Pointing the finger at him always had three pointing back at me and the thumb towards heaven, so this is what I worked on: my own addictions, faults, limitations, and faith in the great mystery that carries us all.
Twenty years later the impossible relationship flourishes in friendship, love, acceptance and humor.
I am eager for this cyclical trend of "issues" to exhaust itself so that men and women can attend to real life in true love.
Thank You, Matthew.
Do you tell women she wouldn’t be beat up by her alcoholic partner if she just complimented him and praised him more? This puts more work on her just as she is drowning and trying to survive.

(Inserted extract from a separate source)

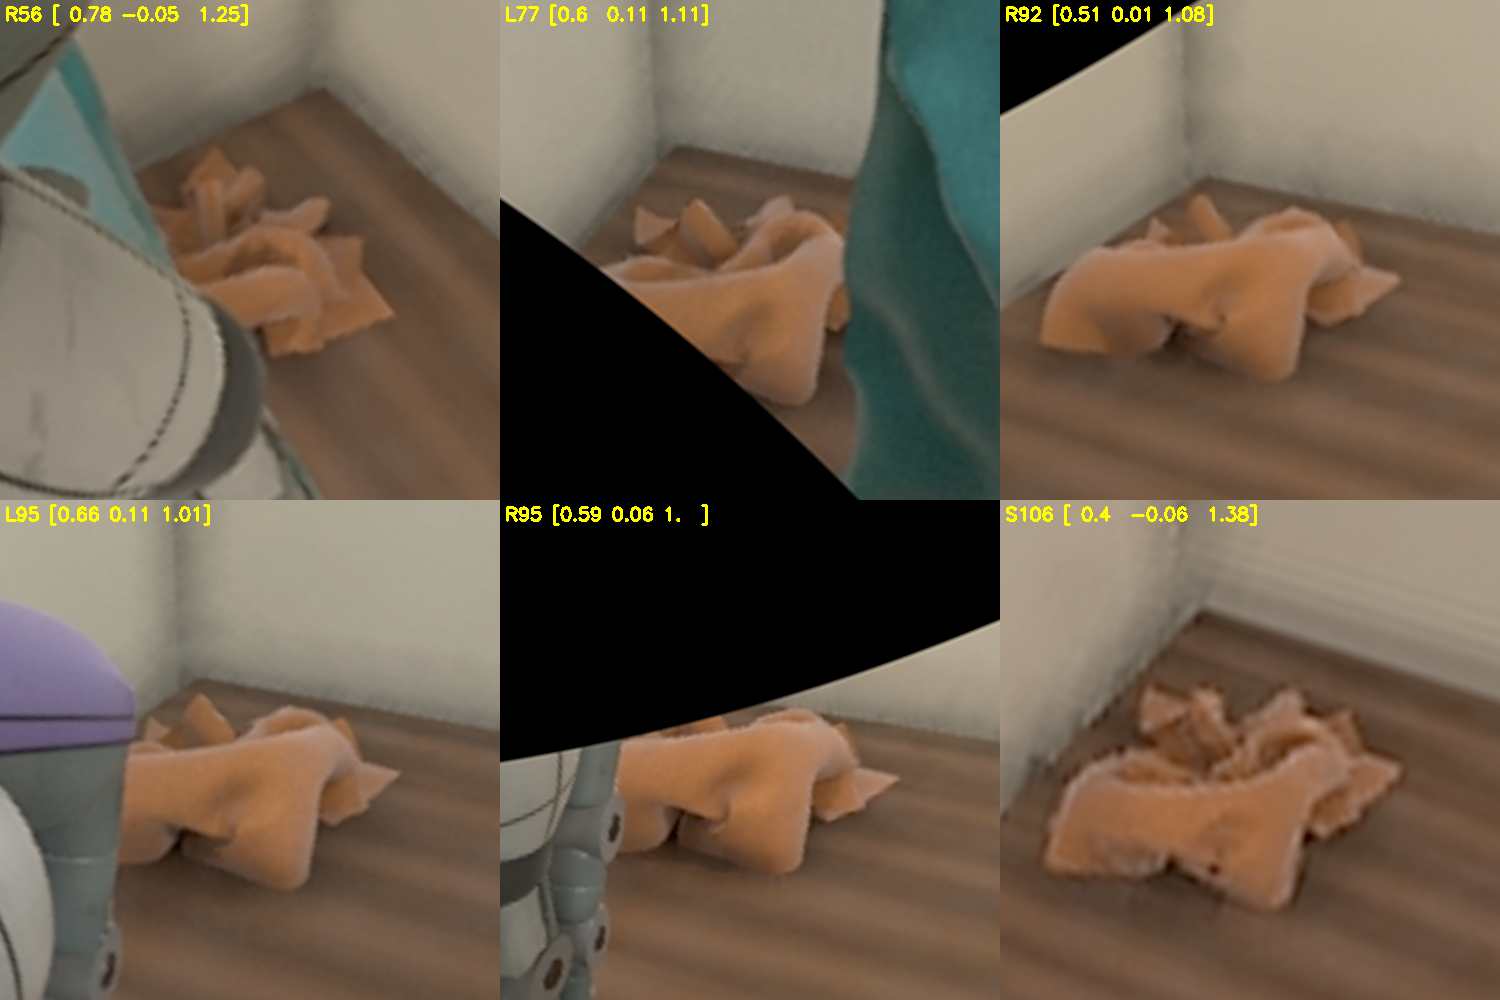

That’s equivalent to telling some literally drowning in swimming pool, “say please and ask nicely and I’ll give you the life preserver”. This women asking for advice doesn’t state how she is hurt...if her feelings are hurt or if she physically is but it doesn’t matter. This is ridiculous to suggest praise is the answer when someone is literally asking about sounds like abuse. JFC
I can’t let this go that abuse isn’t being highlighted in this question first and foremost and at center of this response. I just started listening to your podcast this week was hopeful you’d be a feminist male to listen around my home where I have 2 teen sons who (so far) state they’re heterosexual and are attracted to girls.
I suggest you reach out to Lundy Bancroft to understand more about this issue. There’s many IPV/DV advocates out there but I have a suspicion you’d mostly only hear men on this topic as a starting ground.